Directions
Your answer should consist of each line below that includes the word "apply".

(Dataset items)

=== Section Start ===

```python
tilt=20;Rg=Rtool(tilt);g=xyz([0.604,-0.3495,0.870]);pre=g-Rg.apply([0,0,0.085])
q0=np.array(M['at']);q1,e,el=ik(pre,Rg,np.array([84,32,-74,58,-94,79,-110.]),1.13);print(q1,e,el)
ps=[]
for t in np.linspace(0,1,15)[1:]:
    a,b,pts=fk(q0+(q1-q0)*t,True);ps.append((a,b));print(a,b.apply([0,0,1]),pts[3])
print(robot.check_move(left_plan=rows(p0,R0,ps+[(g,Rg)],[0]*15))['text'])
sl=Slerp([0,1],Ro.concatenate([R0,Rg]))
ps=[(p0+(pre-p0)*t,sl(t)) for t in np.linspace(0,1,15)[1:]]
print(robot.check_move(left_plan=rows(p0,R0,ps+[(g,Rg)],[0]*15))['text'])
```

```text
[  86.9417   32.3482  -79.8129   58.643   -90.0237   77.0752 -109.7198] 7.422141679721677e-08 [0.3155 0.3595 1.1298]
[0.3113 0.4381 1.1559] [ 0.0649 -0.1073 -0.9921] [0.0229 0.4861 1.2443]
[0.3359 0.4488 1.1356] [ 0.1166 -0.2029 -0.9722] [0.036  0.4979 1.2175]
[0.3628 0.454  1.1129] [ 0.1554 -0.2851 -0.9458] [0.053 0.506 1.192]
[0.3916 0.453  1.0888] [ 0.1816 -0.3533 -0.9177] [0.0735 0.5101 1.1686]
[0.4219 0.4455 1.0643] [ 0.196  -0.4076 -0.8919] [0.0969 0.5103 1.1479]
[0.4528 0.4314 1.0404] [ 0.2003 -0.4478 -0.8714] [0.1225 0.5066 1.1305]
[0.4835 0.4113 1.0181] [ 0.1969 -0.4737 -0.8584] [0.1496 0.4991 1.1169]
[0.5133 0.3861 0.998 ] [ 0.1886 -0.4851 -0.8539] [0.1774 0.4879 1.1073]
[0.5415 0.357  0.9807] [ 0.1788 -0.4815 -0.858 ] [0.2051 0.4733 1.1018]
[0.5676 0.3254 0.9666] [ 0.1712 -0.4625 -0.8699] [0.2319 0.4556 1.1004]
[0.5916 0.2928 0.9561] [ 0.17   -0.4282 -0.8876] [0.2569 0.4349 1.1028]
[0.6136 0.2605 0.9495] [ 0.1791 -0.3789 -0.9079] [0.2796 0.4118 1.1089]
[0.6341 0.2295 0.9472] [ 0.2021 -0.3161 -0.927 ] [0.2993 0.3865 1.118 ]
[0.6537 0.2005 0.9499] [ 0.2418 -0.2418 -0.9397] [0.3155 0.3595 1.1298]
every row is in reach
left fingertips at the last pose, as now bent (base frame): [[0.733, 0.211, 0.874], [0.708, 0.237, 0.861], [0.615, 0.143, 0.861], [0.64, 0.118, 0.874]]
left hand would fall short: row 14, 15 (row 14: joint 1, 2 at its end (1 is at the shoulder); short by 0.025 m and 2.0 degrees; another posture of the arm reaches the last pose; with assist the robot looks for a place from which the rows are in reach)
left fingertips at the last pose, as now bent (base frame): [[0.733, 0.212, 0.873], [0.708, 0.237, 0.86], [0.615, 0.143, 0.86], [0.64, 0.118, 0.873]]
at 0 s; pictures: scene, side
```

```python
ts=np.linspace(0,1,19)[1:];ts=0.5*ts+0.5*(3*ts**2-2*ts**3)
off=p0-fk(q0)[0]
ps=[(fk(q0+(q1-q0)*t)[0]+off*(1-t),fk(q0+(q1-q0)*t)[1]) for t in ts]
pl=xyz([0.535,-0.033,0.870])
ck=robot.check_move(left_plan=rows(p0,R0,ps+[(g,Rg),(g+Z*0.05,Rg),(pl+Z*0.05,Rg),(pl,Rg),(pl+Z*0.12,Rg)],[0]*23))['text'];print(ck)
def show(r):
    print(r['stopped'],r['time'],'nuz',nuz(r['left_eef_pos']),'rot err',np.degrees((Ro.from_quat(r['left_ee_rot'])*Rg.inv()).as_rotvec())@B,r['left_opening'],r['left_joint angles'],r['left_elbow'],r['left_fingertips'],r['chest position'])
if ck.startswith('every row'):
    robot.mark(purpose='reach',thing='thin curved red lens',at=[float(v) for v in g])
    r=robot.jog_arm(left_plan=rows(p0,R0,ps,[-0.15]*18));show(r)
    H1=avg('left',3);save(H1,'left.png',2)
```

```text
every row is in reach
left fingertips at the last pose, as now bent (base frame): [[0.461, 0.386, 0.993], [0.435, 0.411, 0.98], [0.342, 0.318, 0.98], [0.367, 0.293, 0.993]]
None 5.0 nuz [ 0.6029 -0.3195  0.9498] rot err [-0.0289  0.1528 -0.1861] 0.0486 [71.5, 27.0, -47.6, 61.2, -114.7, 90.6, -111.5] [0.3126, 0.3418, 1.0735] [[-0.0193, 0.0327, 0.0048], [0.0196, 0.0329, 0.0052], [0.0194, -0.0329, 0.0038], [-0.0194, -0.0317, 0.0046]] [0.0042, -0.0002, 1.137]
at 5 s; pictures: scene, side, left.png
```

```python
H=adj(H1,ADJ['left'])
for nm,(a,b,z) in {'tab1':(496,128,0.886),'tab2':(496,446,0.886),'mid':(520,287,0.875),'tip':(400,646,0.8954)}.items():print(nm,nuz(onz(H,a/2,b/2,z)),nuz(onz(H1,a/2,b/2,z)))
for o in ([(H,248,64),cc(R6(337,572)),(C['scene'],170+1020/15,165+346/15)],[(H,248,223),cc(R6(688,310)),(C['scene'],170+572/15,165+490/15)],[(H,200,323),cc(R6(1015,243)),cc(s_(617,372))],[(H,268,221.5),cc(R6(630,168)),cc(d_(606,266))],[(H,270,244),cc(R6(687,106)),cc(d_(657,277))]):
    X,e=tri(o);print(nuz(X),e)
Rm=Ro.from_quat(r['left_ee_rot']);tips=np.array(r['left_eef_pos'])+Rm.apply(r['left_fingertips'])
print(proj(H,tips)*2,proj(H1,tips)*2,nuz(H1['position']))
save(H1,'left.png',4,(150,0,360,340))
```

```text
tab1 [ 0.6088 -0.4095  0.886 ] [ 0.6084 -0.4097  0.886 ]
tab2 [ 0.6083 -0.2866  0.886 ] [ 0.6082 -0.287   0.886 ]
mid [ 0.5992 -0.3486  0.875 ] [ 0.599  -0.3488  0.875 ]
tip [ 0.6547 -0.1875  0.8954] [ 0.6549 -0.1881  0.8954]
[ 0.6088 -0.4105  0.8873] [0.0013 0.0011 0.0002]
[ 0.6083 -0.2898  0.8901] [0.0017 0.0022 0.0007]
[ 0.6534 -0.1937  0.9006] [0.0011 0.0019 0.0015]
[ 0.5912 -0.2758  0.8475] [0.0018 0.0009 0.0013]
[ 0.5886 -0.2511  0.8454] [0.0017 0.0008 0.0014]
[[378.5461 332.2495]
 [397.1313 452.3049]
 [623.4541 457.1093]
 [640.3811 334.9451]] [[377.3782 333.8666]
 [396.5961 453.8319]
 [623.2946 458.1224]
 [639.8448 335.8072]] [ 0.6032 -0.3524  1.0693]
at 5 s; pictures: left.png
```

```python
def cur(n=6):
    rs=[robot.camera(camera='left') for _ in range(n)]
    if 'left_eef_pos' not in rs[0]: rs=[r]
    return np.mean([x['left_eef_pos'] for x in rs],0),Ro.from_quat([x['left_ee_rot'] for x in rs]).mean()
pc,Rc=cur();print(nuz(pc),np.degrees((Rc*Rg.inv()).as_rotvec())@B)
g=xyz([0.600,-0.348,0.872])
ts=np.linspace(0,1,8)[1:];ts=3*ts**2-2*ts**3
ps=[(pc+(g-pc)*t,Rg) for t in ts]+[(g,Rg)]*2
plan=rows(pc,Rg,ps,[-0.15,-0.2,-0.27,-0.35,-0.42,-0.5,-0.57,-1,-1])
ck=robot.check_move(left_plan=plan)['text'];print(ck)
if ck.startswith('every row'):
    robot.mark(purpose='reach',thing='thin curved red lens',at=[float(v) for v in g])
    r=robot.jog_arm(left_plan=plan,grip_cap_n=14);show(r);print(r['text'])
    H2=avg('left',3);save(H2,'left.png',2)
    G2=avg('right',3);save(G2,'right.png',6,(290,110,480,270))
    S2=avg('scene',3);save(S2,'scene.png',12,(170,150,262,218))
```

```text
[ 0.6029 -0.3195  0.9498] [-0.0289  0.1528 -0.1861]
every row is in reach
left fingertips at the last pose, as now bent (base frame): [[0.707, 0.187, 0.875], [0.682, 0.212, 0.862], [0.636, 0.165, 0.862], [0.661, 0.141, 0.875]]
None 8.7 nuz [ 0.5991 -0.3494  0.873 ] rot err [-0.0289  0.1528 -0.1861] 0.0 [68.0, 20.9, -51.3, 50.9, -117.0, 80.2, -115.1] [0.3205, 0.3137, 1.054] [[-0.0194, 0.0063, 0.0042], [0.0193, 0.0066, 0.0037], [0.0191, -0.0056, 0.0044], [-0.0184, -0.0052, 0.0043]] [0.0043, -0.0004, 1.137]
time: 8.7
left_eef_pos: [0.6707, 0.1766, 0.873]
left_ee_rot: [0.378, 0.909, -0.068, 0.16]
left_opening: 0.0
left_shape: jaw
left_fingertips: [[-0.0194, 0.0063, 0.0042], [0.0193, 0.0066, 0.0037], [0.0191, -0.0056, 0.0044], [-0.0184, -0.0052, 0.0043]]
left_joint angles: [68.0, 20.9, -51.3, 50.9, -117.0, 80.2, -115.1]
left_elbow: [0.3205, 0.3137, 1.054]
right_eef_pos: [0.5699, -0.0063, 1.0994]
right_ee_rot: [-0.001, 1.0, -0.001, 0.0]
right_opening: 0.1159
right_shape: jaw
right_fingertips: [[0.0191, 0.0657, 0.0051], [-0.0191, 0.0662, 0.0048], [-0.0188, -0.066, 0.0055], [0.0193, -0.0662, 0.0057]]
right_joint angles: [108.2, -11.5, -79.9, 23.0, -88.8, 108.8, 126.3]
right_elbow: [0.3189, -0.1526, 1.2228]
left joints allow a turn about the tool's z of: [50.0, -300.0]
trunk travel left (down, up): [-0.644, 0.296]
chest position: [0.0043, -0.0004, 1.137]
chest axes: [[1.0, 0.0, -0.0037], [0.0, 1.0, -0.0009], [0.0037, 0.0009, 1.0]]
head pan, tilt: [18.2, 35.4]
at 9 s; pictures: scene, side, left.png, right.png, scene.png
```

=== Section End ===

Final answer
tilt=20;Rg=Rtool(tilt);g=xyz([0.604,-0.3495,0.870]);pre=g-Rg.apply([0,0,0.085])
    a,b,pts=fk(q0+(q1-q0)*t,True);ps.append((a,b));print(a,b.apply([0,0,1]),pts[3])
Rm=Ro.from_quat(r['left_ee_rot']);tips=np.array(r['left_eef_pos'])+Rm.apply(r['left_fingertips'])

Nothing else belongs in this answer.